Nesta turnê o Sepultura foi a primeira banda de metal da América Latina a se apresentar no famoso e tradicional festival “Monsters of Rock”, no Donington Park, Inglaterra, na frente de 50.000 pessoas, quantidade equalitária ao Rock in Rio II, onde o Sepultura também foi atração (pra quem diz que o Brasil não tem público como na Europa). E também a primeira banda do Brasil a tocar na Rússia. De volta ao Brasil a banda foi convidada a tocar no festival Hollywood Rock só após um abaixo-assinado feito pelo fã clube oficial brasileiro. Isso devido ao boicote por parte dos organizadores do evento, amedrontados com triste incidente em SP anos atrás. Em 1994, o EP Refuse/Resist é lançado. O álbum é uma espécie de coletânea com músicas ao vivo, de estúdio, “Drug Me” (de Jello Biafra) e ainda uma música de nome “Inhuman Nature”, da banda Final Conflict. O single “Slave New World” é lançado.
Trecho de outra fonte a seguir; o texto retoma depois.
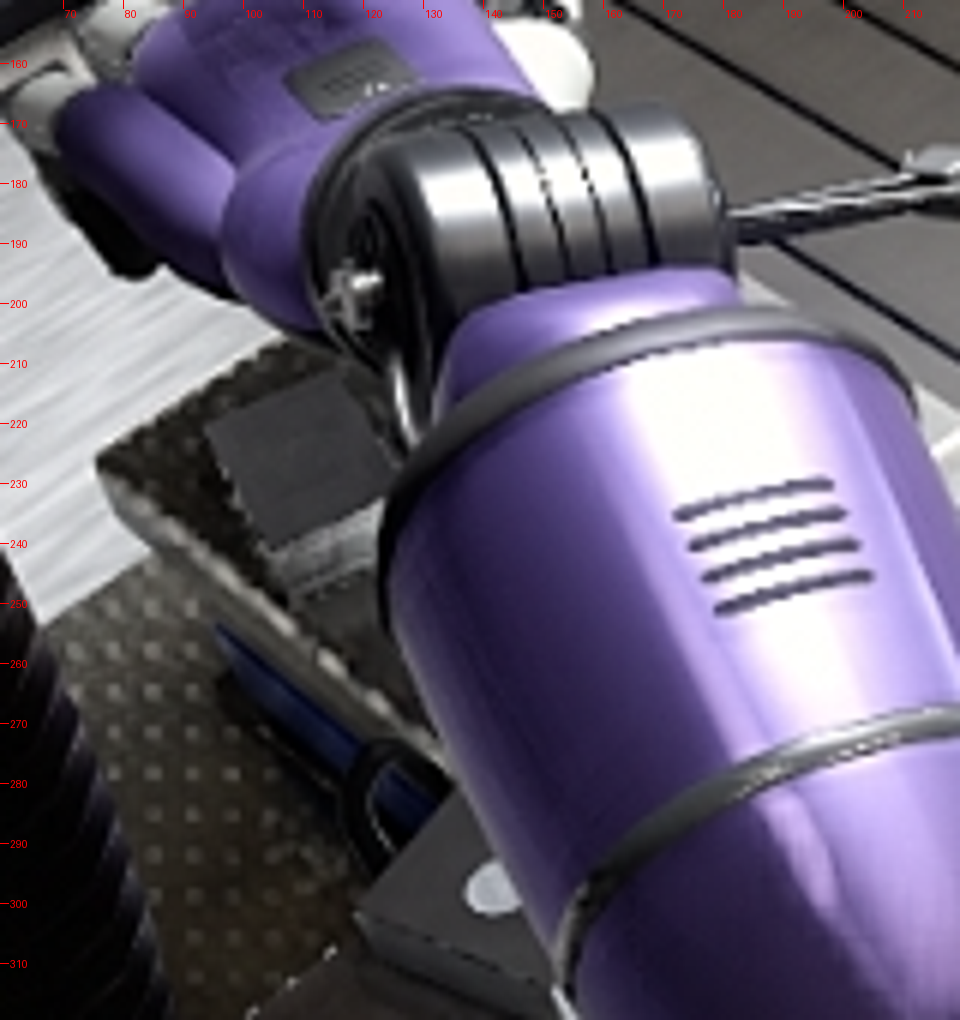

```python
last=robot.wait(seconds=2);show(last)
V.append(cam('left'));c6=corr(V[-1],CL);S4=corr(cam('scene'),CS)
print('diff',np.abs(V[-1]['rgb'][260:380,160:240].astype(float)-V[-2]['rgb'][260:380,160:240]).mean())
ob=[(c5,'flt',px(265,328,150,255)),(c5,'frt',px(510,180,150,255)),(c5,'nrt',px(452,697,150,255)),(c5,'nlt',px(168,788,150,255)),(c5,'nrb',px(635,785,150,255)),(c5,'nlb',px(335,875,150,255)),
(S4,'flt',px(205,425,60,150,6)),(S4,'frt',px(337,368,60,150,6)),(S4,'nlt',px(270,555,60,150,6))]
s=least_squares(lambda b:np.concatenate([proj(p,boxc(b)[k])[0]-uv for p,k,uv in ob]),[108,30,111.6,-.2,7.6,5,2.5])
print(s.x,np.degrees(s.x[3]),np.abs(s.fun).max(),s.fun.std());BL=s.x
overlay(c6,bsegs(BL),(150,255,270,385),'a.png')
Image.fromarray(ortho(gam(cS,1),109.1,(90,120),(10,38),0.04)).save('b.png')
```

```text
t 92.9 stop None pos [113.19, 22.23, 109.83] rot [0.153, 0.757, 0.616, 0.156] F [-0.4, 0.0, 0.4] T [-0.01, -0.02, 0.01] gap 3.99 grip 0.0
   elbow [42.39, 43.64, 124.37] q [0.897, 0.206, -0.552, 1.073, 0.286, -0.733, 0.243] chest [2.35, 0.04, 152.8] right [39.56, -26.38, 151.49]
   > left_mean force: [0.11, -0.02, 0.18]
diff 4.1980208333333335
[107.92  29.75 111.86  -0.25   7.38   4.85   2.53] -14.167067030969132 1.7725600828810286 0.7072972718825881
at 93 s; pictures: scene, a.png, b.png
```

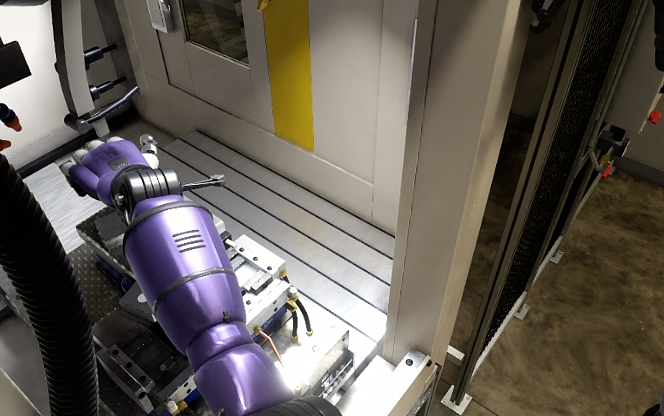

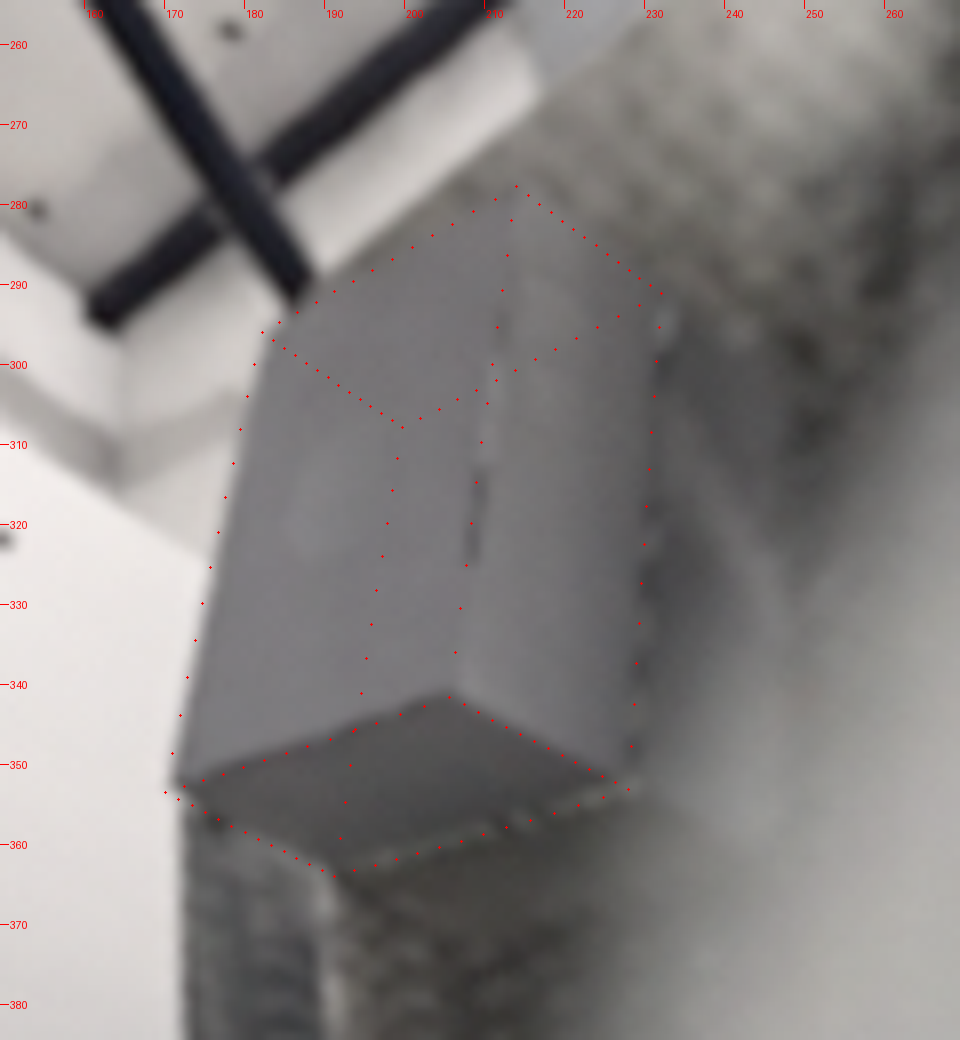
Em 1994, Andreas se casa com Patrícia, e a banda começa a compor material para novo álbum e single. No ano seguinte, o segundo vídeo do Sepultura, o Third World Chaos é lançado, contendo alguns clips da banda, trechos de entrevistas com a MTV brasileira, americana, européia, até japonesa. O vídeo contém até um trecho de entrevista em que o entrevistador é Bruce Dickinson (quando ele tinha de seu programa de entrevistas na rede inglesa de televisão). Ainda em 1995, nasce Giulia Cavalera, a primeira filha de Patrícia e Andreas; Igor se casa com Monika, e Igor Amadeus, segundo filho de Glória e Max, nasce. Em 1996, o single Roots Bloody Roots é lançado, contendo quatro faixas: “Roots Bloody Roots”, “Procreation of the Wicked” (um cover da banda black metal oitentista Celtic Frost), “Refuse/Resist” e “Territory” (ambas gravadas ao vivo em Minneapolis, EUA). Como de praxe, outros singles foram lançados: “Ratamahatta” e “Attitude”.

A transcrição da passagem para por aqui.